Kalter Tod
stieg in sein Auto und fuhr vom Parkplatz des Krankenhauses. Bevor er den Freeway erreichte, besuchte er eine Tankstelle in der San Fernando Road, um zu tanken.
In Richtung Downtown herrschte wenig Verkehr, und er fuhr konstante achtzig. Er machte die Anlage an und nahm eine CD aus der Mittelkonsole, ohne zu schauen, welche es war. Nach fünf Tönen der ersten Nummer wusste er, es war ein Japan-Import des Bassisten Ron Carter. Genau das Richtige zum Fahren. Er drehte die Musik lauter.
Die Musik half Bosch, seine Gedanken zu ordnen. Er merkte, dass es bei dem Fall zu Verschiebungen kam. Zumindest das FBI war jetzt vor allem hinter dem verschwundenen Caesium her und nicht mehr hinter den Mördern. Das war ein kleiner Unterschied, den Bosch jedoch für wichtig hielt. Er wusste, er musste sich auf den Aussichtspunkt konzentrieren und durfte keine Sekunde aus den Augen verlieren, dass es sich hier um Ermittlungen in einem Mordfall handelte.
»Finde die Mörder, dann findest du auch das Caesium«, sagte er laut.
Downtown nahm er die Los-Angeles-Street-Ausfahrt und fuhr auf den Parkplatz vor dem Polizeipräsidium. Es war spät, und niemand würde Anstoß daran nehmen, dass er kein VIP oder kein hohes Tier war.
Das Parker Center stand kurz vor seinem endgültigen Abriss.
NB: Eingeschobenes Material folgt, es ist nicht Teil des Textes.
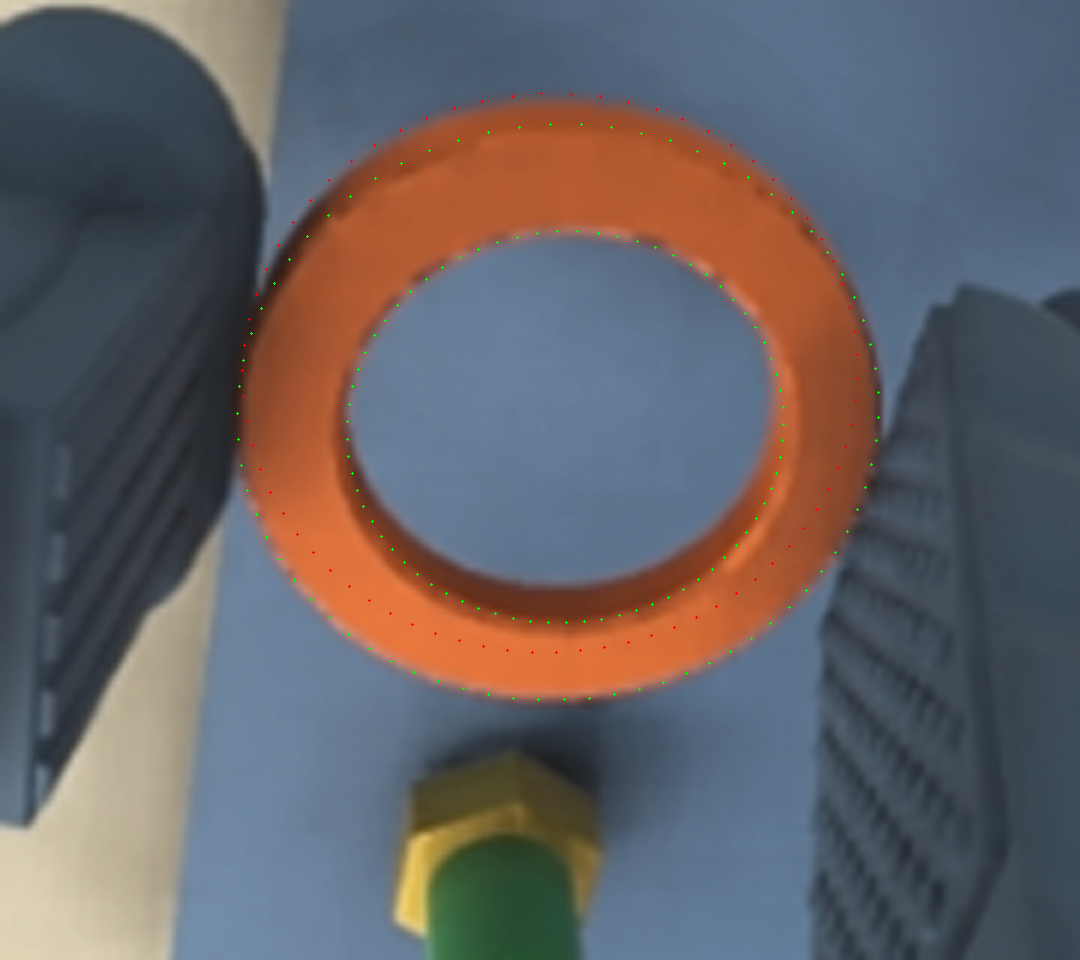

Die Genehmigung für den Bau eines neuen Polizeipräsidiums war schon fast zehn Jahre durch, aber infolge ständiger politischer und budgetbedingter Verzögerungen zog sich die Realisierung des Projekts hin.
Gleichzeitig war in der Zwischenzeit wenig getan worden, um das gegenwärtige Präsidium am Abrutschen in die Verwahrlosung zu hindern. Das neue Gebäude befand sich zwar schon im Bau, stand aber noch schätzungsweise vier Jahre vor seiner Vollendung. Viele, die im Parker Center arbeiteten, fragten sich, ob es noch so lange durchhielt.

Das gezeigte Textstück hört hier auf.